Klanglich bewegen wir uns in einer sehr guten oberen Mittelklasse. Wer kein Audiophiler ist, wird kaum einen Mangel spüren. Im Vergleich zu den FreeBuds 7i sind sie ein massives Upgrade.
Interessant wird der Vergleich zu den Soundcore Liberty 5. Das ANC ist zwischen beiden Modellen fast identisch, aber die Huawei FreeBuds Neo liefern das bessere Klangbild. Die Liberty 5 sind wahrscheinlich günstiger, doch Huawei lässt sich den extrem kompakten Formfaktor bezahlen.
Am Ende ist es eine Budgetfrage. Wenn Geld keine Rolle spielt, entscheide ich mich für die Huawei FreeBuds Neo. Wer aufs Budget achten will, greift zu den Soundcore Liberty 5 und ist damit ebenfalls glücklich. Für alle anderen sind die Neo die ideale Lösung, da sie fast alle Pro-Features in einem Format bieten, das im Ohr quasi verschwindet.
FAQ: Häufig gestellte Fragen zu den Huawei FreeBuds Neo
📏 Wie kompakt sind die Huawei FreeBuds Neo im Vergleich zu anderen In-Ears?
Mit den Hörer-Maßen von 23,2 mm x 21,56 mm x 24,56 mm und eines flachen, ovalen Cases gehören sie zu den kleinsten Modellen ihrer Klasse.
🔇 Wie gut ist die aktive Geräuschunterdrückung der Huawei FreeBuds Neo?
Das ANC erreicht im Test Flaggschiff-Niveau der Huawei FreeBuds Pro 5 und schlägt die Huawei FreeBuds 7i deutlich, besonders bei hohen Tönen.
🔋 Welche Akkulaufzeit bieten die Huawei FreeBuds Neo in der Praxis?
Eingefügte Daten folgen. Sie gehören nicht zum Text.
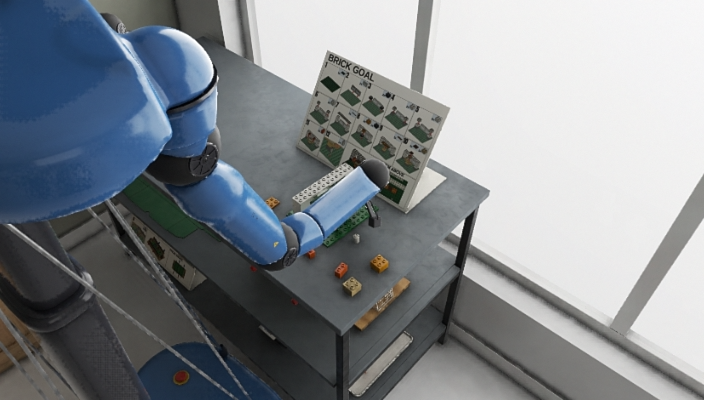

Im Praxistest mit LDAC erreichen sie im Test etwa 4,5 bis 5 Stunden Laufzeit, was für den Alltag absolut ausreichend ist.
🙆♂️ Was bewirken die Kopfgesten bei den Huawei FreeBuds Neo?
Durch Nicken oder Schütteln lassen sich Anrufe intuitiv annehmen oder ablehnen, ohne die Hörer berühren zu müssen.
💦 Sind die Huawei FreeBuds Neo wasserdicht?
Mit der Zertifizierung IP55 sind sie Staub- und Strahlwasser geschützt, Sport und Regen sind also kein Problem.
📱 Funktionieren die Huawei FreeBuds Neo auch mit iPhones?
Ja, sie sind voll kompatibel mit Android und iOS inklusive App-Unterstützung für beide Plattformen.
📡 Was bringt Bluetooth 6.0 bei den Huawei FreeBuds Neo?
Dank des spezifischen Chips bieten die Huawei FreeBuds Neo eine besonders stabile Verbindung und hohe Audioqualität via L2HC 4.0.